To cut the opening of the stock housing to fit the size hole required to bolt in the projector I simply used my dremel on full speed and used the cutting bit: http://www.plumbersurplus.com/images/prod/5/Dremel-561-rw-95632-161509.jpg to open the hole up. I just slowly made my way around the stock opening and cut it wider. One thing I would have you do that I did not is to take the dremel and cut off the little ledge around the OEM light hole. If you look closely you will see there are 3 ledges where the metal bracket for the stock light screw into, you really need to remove these to make the bolt fit in all the way and have a tight fit. I didn't do that with mine and one of my projectors has a slight wiggle if you hit a bump really hard.

Then for re-adhering the lens back to the housing when you are finished I tried 100% silicone but that crap didn't stick worth shit and my lens fell right off the thing after letting it sit a full week to cure. I then scraped off the silicone I used and bought a tube of 3m window weld and put that in the seam of the lens and pressed them together firmly. After I let it cure one full day I then took the 100% silicone over the window weld just to make sure its a water tight seal and let that sit 2 days. I reinstalled them and they have been fine ever since.

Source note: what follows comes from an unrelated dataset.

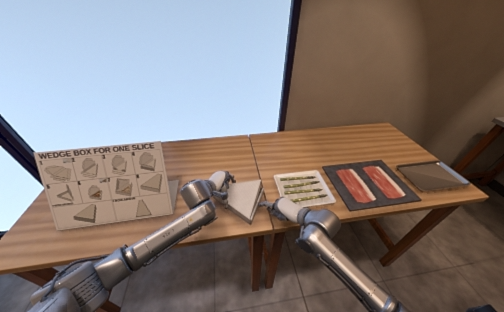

The only 2 mistakes I made were that i didn't cut off the ledge where the OEM screws go to hold in the light adapter and that I didn't bolt in the projector as far as I could have so my projector is barely held in place on one light so the cutoff is not as sharp as it can be but its still within limits and does not blind anyone (so stfu any of the HID haters) and I have 32mm futurevision projectors. I started out with 4300k 35w H1 bulbs on the projectors and then went to 8000k 50w H1 bulbs in the projectors. I love the 8000k ones in the projector. Also I would strongly advise to hook up the bi-xenon wire of the projector to your high beam and disconnect the high beam outlet in your headlight. I use my projectors for low and high beam operation. I also did a DRL bypass so my daytime running lights do not kick the hid's on at all. The only time my headlights come on are when I turn the knob for them.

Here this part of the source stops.